Joan Baez performs July 6 at 8 p.m. at Robert Z. Hawkins Amphitheatre, 6000 Bartley Ranch Road. At press time, fixed seats were sold out, but lawn seats were available for $35 and can be bought by following the links at www.renoisartown.com.

Robert Z. Hawkins Amphitheater, Bartley Ranch Regional Park

6000 Bartley Ranch Rd.
Reno, NV 89509

(775) 823-6500

In 1959, a girl with long brown hair, bare feet and a guitar walked on stage as an unbilled act at the Newport Folk Festival and began her career. She was Joan Baez. In the years to follow, she helped introduce the world to Bob Dylan by inviting the then unknown singer-songwriter on stage with her; she marched in Alabama with Martin Luther King Jr.; and she stood beside Nelson Mandela on his 90th birthday. For many in the 1960s, her mesmerizing soprano was the voice of a generation, or at least of the folk and peace movements.

Baez, 69, continues to sing and play music, and she’ll perform at Robert Z. Hawkins Amphitheatre at Bartley Ranch on July 6.

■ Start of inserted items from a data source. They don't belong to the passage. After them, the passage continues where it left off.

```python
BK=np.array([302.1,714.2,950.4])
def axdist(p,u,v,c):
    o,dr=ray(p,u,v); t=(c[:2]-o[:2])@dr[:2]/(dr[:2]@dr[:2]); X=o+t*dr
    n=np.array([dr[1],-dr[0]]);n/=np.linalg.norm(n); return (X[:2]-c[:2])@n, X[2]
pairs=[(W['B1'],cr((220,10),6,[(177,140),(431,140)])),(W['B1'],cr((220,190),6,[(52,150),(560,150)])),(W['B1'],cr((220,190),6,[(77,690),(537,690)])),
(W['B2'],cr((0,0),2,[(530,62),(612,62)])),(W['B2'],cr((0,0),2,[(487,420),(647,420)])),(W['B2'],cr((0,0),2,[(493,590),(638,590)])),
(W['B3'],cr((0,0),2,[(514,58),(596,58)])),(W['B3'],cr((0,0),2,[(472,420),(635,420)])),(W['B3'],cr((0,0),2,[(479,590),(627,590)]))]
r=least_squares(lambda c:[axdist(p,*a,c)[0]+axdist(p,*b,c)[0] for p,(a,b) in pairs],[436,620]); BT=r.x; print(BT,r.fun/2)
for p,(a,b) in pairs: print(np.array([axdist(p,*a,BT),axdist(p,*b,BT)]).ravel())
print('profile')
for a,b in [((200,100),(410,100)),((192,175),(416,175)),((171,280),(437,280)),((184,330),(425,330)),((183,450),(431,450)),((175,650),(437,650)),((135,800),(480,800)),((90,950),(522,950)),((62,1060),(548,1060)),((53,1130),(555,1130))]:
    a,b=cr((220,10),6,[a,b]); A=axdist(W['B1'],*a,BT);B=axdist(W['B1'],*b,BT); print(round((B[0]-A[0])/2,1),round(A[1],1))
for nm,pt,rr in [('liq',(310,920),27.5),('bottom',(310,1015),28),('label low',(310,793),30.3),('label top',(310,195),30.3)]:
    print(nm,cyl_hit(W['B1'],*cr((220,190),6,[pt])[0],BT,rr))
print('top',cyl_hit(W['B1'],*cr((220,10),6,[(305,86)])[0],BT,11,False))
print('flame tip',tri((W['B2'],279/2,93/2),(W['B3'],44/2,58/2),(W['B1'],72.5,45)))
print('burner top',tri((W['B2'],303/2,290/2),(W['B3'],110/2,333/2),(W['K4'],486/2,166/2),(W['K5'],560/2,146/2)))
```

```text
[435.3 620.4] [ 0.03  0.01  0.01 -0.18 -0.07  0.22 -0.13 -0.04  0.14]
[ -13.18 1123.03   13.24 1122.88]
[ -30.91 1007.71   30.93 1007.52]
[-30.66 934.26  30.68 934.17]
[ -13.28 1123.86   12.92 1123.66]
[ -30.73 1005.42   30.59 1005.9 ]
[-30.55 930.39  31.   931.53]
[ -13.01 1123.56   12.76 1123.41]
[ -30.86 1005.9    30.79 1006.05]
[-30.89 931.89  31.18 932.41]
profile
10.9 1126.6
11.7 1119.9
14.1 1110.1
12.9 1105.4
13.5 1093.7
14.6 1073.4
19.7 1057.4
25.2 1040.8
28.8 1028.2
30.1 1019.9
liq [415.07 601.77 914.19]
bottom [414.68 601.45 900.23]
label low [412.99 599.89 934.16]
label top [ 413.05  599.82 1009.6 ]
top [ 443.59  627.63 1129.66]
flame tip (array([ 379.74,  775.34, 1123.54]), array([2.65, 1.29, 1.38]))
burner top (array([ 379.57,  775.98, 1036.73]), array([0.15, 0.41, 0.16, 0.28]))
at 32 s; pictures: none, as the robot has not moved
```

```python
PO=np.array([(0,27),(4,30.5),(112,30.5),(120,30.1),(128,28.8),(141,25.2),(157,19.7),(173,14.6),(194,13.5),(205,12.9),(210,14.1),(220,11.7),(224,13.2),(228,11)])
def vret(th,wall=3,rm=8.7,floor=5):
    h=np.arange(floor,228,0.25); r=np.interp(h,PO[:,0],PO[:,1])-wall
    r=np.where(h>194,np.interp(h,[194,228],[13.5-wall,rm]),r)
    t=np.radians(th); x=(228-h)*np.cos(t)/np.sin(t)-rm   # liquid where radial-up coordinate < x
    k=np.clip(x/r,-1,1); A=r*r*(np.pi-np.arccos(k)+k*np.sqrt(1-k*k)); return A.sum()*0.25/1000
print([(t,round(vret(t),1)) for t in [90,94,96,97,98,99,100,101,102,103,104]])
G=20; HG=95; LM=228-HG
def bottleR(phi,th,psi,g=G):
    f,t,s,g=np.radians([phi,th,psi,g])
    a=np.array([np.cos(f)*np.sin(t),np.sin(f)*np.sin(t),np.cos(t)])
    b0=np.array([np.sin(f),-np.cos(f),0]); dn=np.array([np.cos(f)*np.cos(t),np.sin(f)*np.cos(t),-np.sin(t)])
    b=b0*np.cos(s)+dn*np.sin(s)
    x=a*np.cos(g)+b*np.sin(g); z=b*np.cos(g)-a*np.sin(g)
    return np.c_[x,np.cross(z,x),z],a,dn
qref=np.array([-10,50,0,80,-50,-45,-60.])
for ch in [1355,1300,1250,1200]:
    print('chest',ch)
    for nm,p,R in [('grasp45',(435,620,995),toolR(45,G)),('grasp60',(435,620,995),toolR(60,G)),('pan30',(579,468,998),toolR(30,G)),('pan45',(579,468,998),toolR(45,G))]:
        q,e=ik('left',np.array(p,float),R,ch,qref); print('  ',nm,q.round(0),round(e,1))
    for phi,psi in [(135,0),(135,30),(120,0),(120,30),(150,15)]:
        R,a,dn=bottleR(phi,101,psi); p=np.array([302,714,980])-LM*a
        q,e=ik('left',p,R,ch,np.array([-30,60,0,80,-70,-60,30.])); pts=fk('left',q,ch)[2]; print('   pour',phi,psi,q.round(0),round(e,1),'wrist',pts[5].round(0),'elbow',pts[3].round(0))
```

Just don’t ask her about Dylan.

You’ve written some beautiful songs, but you’re mostly known for your interpretations of other people’s songs. What makes a good song?

I’ve decided after lo these many years that I don’t know the answer to your question. They either ring a bell, or they don’t. It has to do with do the words make sense, does the tune make sense. And now it has to do with whether I can sing it or not. I used to be able to sing anything. Over time, gravity does it’s work.

You were a soprano, and now you’re singing more in the lower register. How do you deal with those changes?

Hard work. How old are you?

I’m 32.

Oh, so you probably don’t have to deal with these things for some time. But for a singer, you just—I had to learn this because I had no idea—but vocal chords are muscles. You just have to learn to keep them flexible and work with them, like a tennis player, who also probably didn’t realize how much work it would be. It just means exercising and training and all that boring stuff.

I really like your latest album, Day After Tomorrow, especially the title track by Tom Waits. But for most people, you’re associated with a particular time period. What about those songs has aged well, and what about them hasn’t?

You’re probably talking about two periods. The early period was the ballads, that was literally starting 50 years ago. Some of those songs are in the ageless department because the nature of those folk songs, they were written 150 years ago. They’re not known by kids nowadays. Some of them went through various changes, through rock and came out in various forms.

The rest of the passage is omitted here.